Sovereign wealth funds are enormous, independently managed but state-directed investment vehicles, normally established to invest surpluses. Well-known examples include Norway's Government Pension Fund, worth $2.2trn (or $400,000 per citizen), and Alaska's Permanent Fund. In both cases, revenues from natural-resource extraction are invested in public and private markets, with the proceeds going to government spending or directly to citizens. Their purpose is not generating higher returns than private citizens could achieve, but converting a volatile stream of commodity income into stable and diverse financial assets—smoothing risk across markets and over time.
The hydrocarbon kitties of the six Gulf Co-operation Council members have between them deployed more than $430bn in capital since 2021. For every petrodollar they invest, 75 cents ends up abroad, in everything from AI startups and private credit to football clubs and TikTok. They oversee over $5trn of assets globally, up from $3trn in 2021.
In the 2026 Gulf war, Iran's retaliatory strikes destroyed $25bn of oil and gas infrastructure, according to Welligence, a consultancy. GCC countries face additional costs of $30bn-50bn on pipelines to bypass the Strait of Hormuz, as well as higher defence spending to restock interceptor missiles. In past crises, the funds have been called on to foot the bill: during the pandemic, Abu Dhabi Investment Authority withdrew $24bn and the Kuwait Investment Authority $25bn, equivalent to 3-4% of their assets under management, according to Diego Lopez of Global SWF, a research firm.

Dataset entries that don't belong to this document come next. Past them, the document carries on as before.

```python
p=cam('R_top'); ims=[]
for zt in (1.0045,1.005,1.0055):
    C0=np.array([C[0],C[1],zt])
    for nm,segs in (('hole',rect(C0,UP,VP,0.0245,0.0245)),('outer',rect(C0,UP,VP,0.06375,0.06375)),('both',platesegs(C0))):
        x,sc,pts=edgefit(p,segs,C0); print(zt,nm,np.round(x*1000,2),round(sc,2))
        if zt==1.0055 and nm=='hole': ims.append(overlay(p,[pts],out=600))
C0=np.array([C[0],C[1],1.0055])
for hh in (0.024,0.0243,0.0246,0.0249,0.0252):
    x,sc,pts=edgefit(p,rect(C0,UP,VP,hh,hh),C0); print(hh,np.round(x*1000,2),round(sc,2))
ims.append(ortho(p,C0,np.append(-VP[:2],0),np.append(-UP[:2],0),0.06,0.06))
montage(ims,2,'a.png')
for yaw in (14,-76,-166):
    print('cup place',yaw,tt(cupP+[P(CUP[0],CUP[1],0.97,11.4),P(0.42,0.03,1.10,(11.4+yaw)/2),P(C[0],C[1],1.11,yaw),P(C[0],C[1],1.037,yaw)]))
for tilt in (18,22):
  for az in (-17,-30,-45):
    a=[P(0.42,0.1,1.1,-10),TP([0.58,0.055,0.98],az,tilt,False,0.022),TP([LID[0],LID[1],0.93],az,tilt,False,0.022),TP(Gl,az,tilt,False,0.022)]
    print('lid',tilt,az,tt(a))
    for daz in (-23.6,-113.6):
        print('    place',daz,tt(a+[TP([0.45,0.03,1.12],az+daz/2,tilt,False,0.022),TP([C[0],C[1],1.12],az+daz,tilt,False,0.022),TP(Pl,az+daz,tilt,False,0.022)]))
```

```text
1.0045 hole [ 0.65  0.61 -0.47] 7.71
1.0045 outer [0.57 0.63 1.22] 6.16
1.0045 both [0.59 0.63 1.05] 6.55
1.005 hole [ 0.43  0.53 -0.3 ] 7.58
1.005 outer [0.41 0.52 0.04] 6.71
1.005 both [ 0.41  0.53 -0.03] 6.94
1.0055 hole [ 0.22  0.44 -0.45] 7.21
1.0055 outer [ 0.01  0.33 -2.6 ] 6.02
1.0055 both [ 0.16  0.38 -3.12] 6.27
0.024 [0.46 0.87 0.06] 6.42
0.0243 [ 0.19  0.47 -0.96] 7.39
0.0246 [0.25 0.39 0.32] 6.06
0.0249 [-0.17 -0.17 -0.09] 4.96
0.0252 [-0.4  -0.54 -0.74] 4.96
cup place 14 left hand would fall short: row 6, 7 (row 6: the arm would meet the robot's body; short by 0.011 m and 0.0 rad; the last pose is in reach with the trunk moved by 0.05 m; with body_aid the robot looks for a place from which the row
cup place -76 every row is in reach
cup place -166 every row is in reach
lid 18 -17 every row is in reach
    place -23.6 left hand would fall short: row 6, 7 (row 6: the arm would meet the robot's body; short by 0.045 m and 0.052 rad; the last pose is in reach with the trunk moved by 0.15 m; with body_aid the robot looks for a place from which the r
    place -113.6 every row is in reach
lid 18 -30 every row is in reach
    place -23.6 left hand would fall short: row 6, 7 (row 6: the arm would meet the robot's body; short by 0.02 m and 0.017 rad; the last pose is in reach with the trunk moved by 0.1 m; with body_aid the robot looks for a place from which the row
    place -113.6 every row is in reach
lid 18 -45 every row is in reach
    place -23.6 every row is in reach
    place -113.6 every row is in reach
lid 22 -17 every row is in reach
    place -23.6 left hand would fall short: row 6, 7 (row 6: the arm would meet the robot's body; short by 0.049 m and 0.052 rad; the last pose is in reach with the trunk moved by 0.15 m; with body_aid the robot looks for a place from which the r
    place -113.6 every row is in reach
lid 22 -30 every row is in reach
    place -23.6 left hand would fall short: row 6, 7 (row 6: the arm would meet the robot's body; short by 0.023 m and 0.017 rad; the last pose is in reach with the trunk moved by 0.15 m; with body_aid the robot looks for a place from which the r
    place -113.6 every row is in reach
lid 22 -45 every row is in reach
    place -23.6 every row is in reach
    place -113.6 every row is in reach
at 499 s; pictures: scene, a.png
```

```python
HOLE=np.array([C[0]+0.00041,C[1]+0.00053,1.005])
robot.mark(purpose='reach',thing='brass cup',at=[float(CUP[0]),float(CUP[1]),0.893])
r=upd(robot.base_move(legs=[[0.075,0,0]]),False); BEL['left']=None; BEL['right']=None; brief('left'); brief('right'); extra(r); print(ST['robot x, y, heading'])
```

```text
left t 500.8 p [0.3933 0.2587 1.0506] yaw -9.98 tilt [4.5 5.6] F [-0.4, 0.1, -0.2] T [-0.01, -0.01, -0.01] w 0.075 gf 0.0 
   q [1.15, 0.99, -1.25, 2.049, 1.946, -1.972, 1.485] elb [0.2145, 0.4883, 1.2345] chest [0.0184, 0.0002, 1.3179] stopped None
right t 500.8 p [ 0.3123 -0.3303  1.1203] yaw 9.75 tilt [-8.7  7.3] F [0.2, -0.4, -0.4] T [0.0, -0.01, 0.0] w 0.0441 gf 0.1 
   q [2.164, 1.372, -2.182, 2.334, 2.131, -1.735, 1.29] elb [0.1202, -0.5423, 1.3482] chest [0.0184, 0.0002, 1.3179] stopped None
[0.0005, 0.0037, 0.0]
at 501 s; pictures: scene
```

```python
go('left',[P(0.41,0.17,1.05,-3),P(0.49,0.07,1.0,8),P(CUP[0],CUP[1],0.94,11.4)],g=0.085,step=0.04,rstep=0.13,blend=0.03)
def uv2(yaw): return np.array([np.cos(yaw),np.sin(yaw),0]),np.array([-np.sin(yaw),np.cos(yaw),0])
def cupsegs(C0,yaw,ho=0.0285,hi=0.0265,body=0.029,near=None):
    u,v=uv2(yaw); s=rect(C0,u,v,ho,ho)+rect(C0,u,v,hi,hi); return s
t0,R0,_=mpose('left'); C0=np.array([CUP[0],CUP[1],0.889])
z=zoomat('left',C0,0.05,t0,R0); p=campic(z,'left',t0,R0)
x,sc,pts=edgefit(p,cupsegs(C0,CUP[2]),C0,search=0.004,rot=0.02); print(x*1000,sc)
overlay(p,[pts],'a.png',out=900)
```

Over the past five years the funds have invested more in illiquid private assets. Emirati and Saudi vehicles have poured nearly $100bn and some $40bn, respectively, into AI startups and data centres. Between 2021 and 2025 about $140bn in GCC sovereign wealth went into property and infrastructure, and perhaps $80bn into private credit—assets that are harder to liquidate in a pinch. Other investments are tied to foreign-policy goals such as food security and critical minerals. The UAE's funds own stakes in mines and farms across Africa. Saudi Arabia's Public Investment Fund has backed mining businesses in Brazil and agricultural ones in South-East Asia.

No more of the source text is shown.